The concert's first half ended with Maurice Ravel's String Quartet, the first movement moderately paced, the second movement brisk on the whole, but well contrasted with its dreamy, intense second section.The Eschers seemed resolved to dispel the shopworn notion of Ravel as a cool customer, with the perfect craftsmanship of a Swiss watchmaker (to bring in Stravinsky again!). Such a characterization seems to cast into the shade the surging and dying emotional terrain this work travels. The individual melodic flourishes were well represented in the third movement, and the impression of holding back at times in the finale seemed appropriate to the enigmatic impressionist's emotional reserve.
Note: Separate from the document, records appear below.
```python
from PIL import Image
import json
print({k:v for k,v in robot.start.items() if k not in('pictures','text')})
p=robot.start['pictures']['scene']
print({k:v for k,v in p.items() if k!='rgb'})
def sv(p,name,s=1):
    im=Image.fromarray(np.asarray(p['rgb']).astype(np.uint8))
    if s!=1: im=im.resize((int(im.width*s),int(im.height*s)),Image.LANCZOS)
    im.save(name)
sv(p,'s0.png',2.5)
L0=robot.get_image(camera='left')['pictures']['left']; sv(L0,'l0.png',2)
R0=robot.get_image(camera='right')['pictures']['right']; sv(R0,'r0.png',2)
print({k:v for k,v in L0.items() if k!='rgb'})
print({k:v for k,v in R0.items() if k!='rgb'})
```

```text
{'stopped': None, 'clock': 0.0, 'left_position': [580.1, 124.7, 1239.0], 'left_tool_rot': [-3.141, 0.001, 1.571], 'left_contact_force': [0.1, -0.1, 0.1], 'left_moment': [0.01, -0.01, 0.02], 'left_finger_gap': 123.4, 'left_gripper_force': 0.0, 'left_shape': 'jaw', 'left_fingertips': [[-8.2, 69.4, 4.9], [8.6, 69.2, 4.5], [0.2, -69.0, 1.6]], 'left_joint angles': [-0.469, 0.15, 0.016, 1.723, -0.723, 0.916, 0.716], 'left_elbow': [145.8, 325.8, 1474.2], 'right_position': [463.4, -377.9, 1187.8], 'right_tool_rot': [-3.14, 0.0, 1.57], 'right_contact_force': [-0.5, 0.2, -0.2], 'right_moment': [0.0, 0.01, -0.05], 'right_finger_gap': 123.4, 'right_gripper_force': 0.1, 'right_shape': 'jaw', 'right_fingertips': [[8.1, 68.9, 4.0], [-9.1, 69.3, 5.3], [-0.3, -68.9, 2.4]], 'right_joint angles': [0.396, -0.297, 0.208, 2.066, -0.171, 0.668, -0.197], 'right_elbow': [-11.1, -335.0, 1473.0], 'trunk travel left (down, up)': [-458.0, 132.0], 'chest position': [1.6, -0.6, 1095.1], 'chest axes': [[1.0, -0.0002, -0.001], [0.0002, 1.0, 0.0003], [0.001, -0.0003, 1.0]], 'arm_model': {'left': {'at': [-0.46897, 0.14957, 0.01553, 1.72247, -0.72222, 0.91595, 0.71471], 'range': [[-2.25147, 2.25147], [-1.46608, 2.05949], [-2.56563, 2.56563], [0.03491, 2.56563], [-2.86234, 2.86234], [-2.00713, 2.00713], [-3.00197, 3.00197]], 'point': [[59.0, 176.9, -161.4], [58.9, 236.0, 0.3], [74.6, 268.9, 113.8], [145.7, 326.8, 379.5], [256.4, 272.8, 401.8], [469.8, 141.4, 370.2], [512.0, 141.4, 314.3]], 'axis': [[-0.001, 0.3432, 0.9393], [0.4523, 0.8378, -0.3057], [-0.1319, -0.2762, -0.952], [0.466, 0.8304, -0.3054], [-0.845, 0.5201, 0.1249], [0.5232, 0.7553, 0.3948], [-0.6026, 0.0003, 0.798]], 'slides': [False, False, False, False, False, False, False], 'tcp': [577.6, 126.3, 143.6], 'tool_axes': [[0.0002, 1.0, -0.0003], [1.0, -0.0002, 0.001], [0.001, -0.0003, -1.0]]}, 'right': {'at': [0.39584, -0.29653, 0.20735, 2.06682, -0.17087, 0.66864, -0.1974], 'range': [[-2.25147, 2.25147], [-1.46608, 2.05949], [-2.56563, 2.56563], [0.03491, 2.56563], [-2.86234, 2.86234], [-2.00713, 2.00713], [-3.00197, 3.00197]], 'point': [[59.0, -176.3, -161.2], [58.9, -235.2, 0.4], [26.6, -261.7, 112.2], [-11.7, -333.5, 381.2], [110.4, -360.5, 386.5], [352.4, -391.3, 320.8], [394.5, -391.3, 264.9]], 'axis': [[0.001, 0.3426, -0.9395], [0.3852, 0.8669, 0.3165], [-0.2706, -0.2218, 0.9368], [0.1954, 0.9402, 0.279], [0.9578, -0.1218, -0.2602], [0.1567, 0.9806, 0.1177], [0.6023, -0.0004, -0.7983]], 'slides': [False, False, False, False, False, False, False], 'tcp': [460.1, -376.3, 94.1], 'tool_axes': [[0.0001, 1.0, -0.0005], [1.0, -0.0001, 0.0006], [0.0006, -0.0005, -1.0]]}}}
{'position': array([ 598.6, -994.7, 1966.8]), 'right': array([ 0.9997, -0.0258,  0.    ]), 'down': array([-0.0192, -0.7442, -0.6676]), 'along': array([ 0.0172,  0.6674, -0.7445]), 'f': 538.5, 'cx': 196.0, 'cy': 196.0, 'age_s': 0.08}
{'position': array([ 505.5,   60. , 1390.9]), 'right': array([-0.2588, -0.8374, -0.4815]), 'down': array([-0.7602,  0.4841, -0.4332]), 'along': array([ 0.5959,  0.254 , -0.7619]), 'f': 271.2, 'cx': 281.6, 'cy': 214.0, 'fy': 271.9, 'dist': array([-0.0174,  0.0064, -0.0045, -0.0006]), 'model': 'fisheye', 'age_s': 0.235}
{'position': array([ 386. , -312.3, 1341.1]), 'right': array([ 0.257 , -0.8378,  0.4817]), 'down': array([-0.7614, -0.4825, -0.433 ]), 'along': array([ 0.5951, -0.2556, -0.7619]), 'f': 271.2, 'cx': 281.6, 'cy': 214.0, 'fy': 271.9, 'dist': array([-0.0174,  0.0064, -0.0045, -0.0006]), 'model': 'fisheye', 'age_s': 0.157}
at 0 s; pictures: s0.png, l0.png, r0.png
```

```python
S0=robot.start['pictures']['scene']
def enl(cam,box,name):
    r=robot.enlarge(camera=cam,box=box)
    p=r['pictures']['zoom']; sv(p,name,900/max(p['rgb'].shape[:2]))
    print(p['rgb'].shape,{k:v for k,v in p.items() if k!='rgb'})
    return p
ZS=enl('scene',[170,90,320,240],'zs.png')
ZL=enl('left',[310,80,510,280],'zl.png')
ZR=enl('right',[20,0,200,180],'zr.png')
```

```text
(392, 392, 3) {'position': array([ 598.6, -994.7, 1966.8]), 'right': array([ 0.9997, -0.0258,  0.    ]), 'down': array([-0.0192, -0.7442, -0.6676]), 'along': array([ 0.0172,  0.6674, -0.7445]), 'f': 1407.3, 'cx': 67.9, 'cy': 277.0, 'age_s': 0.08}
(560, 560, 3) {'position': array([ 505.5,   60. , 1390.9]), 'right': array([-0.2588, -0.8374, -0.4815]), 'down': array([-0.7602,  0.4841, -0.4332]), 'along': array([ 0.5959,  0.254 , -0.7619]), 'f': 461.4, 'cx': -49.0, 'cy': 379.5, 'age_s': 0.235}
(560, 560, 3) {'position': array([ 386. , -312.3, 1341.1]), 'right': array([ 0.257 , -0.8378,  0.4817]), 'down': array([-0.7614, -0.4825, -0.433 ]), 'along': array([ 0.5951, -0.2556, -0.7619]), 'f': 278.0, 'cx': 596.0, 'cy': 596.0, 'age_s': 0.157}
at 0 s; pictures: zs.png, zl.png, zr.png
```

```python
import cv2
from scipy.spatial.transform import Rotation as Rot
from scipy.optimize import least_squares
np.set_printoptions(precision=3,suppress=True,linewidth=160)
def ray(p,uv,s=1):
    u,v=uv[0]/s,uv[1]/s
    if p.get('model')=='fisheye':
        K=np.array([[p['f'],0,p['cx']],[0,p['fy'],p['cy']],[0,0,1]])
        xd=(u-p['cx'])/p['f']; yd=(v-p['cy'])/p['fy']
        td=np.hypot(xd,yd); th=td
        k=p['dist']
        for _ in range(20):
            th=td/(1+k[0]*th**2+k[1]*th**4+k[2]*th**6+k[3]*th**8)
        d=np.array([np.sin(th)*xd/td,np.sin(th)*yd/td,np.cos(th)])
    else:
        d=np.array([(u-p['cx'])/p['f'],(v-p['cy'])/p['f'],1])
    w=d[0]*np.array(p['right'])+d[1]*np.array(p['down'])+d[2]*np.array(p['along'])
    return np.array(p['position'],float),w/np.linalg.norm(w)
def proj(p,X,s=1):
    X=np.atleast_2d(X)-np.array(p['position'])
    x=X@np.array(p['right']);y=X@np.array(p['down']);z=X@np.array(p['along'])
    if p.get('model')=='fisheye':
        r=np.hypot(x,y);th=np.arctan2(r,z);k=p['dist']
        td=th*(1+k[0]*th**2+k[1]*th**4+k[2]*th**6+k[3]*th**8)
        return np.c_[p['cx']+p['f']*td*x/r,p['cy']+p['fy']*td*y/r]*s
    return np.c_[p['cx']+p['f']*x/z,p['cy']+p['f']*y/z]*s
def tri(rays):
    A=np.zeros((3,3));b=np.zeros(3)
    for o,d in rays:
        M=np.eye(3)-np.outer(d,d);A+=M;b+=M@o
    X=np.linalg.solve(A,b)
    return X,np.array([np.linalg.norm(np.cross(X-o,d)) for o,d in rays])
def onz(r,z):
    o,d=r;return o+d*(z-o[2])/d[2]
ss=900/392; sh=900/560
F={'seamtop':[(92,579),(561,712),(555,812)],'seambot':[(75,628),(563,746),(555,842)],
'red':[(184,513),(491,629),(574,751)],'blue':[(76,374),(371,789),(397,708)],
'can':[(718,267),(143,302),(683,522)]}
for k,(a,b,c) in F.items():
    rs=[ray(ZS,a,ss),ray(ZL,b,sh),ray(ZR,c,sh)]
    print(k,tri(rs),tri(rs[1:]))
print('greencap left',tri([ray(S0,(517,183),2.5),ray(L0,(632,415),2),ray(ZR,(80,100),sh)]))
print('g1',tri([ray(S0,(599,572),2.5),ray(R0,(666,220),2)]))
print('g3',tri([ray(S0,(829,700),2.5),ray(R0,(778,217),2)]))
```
Ravel's whimsical gift got an explicit outing in an arrangement for solo piano of "Five O'clock Fox Trot" from the opera "L'Enfant et les Sortileges." Chen, who won top honors in the 2013 APA competition,  brightened the attractive colors of this enchanting excerpt, with its outdated "pop" and cross-cultural borrowings. 

Chen opened the concert's solo portion reaching back fruitfully to the France of the ancien regime, Jean-Philippe Rameau with "Gavotte et six doubles" performed convincingly on a keyboard unmeant for a typical example of the baroque harpsichord style. The rhythmic profile varied agreeably, with the crisp articulation and rhythmic zest characteristic of the French clavecinistesThe incisiveness of Rameau was colorfully contrasted with Debussy in a relaxed vein with the slow waltz "La plus que lente." Both interpretations sounded true to their respective idioms. 

The pianist's affection for one of the most difficult of "light" pieces, "The Sorcerer's Apprentice" by Paul Dukas, resulted in his arrangement of the orchestra original. It brought the concert rousingly up to the appearance of his concert partners,  after stirring memories of the "Fantasia" scenario with Mickey Mouse as the presumptuous title character. 

Chen didn't stint when it came to the work's complexity; this wasn't a matter of a musical walk in the park. The entanglement of the naughty sorcerer in magical powers beyond his control is fully reflected in the music, and Chen was up to the simultaneous, finger-bending demands of the score. There was evident joy in how he brought them off, as if virtuosity were child's play. Maybe that's how virtuosity should always strike the listener. A famous pianist once said that if he heard an audience member's  compliment that something he played must have been a lot of work, "I know I've played badly."